Penting sekali memang untuk memahami lebih dalam terkait isu korupsi. Karena, bisa jadi masih banyak orang yang belum menyadari apa yang mereka lakukan bisa jadi termasuk dalam tindakan korupsi.
Pentingnya Pendidikan Antikorupsi
Nisa Zonza, kepada sekolah Akademi Antikorupsi Indonesia Corruption Watch (ICW), menyebut ada lima alasan kenapa pendidikan antikorupsi itu penting. Pertama, menurut dia, jumlah koruptor terus bertambah. Kedua, usia koruptor semakin muda. Ketiga, korupsi merupakan tanggung jawab semua pihak. Keempat, masyarakat menjadi korban korupsi. Dan kelima, banyaknya korupsi di sektor pendidikan.
Poin-poin di atas menjadi tanda-tanda yang mengkhawatirkan dan menunjukkan betapa pentingnya untuk memerangi korupsi. Kritik juga datang dari Vishnu Juwono, seorang Pakar Politik Kebijakan Publik di Universitas Indonesia, yang menyatakan bahwa Indeks Persepsi Korupsi (IPK) yang dirilis oleh Transparency International (TI) Indonesia pada tahun 2023 tidak mengalami perubahan atau tetap pada angka yang sama. IPK 2023 menunjukkan kestabilan pada angka 34, dengan peringkat Indonesia turun ke urutan 115 dunia.

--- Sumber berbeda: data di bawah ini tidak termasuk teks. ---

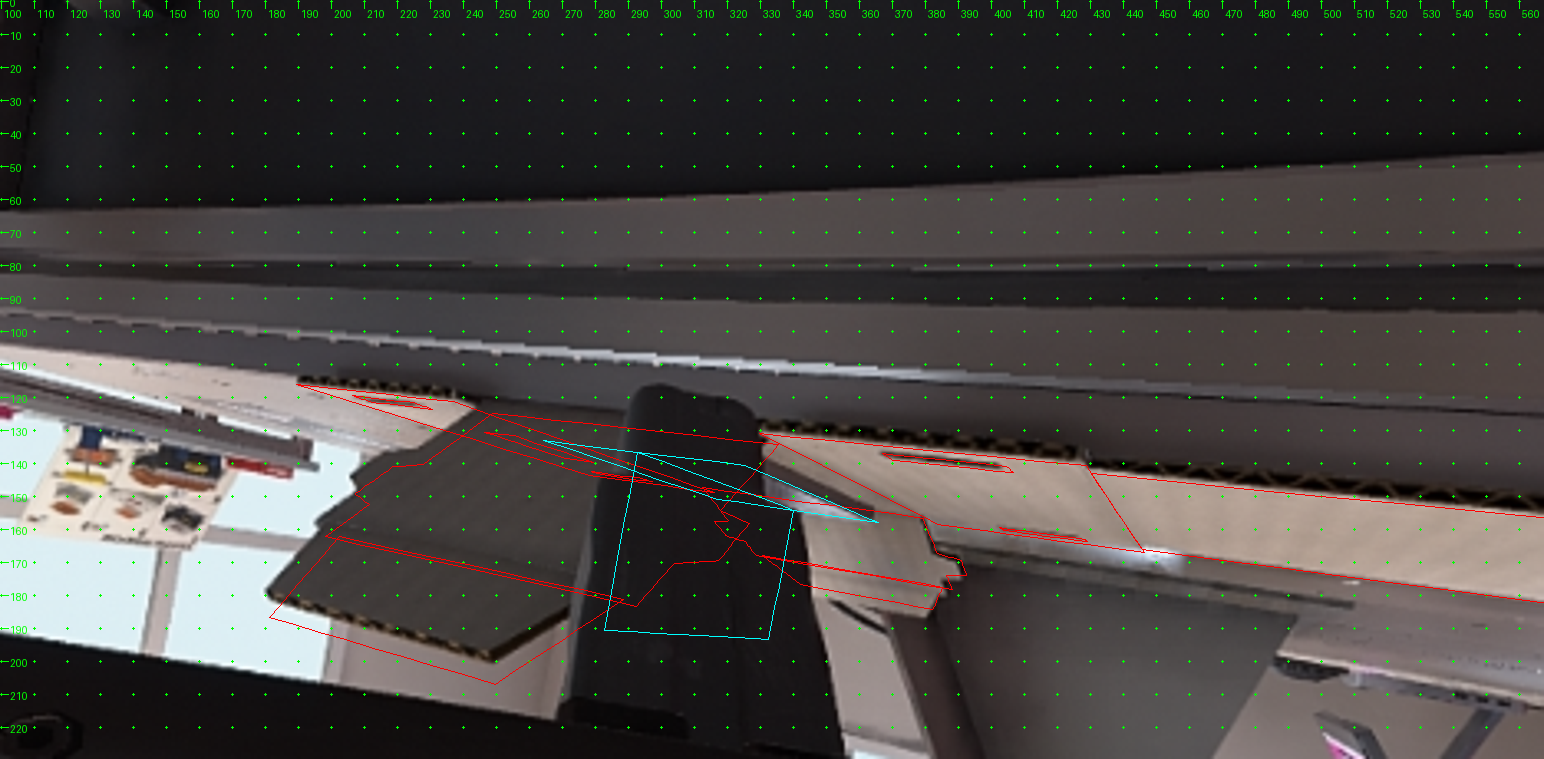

Oleh karenanya, sebagai salah satu bentuk upaya pemberantasan dan pencegahan korupsi di Indonesia, literasi dan pendidikan antikorupsi harus lebih digalakkan. Akademi Anti Korupsi memberikan tiga alasan mengapa belajar anti korupsi sangat penting.
Pertama, belajar antikorupsi membantu membangun kepribadian seseorang. Ini membekali individu dengan keterampilan untuk mencegah perilaku koruptif dan menghindari terlibat dalam tindak pidana korupsi di masa depan.
Kedua, pembelajaran ini juga berkontribusi pada penguatan kepekaan terhadap perilaku koruptif. Dengan pemahaman yang lebih mendalam, seseorang akan lebih cermat dalam menghindari tindakan koruptif, baik yang melibatkan uang maupun tidak.
Terakhir, belajar anti korupsi memiliki dampak positif dalam mencegah korupsi secara lebih luas, yaitu dengan memberdayakan seseorang untuk berani mengingatkan keluarga, kerabat, teman-teman, dan lingkungan sekitar agar tidak terlibat dalam perilaku koruptif.
Belajar anti korupsi bukan hanya tentang memahami kerugian korupsi tetapi juga membangun karakter dan kepekaan terhadap perilaku koruptif. Ini memberikan dampak positif dalam mencegah perilaku koruptif di diri sendiri dan orang lain, mempromosikan integritas, dan berkontribusi pada pembentukan masyarakat yang bebas dari korupsi.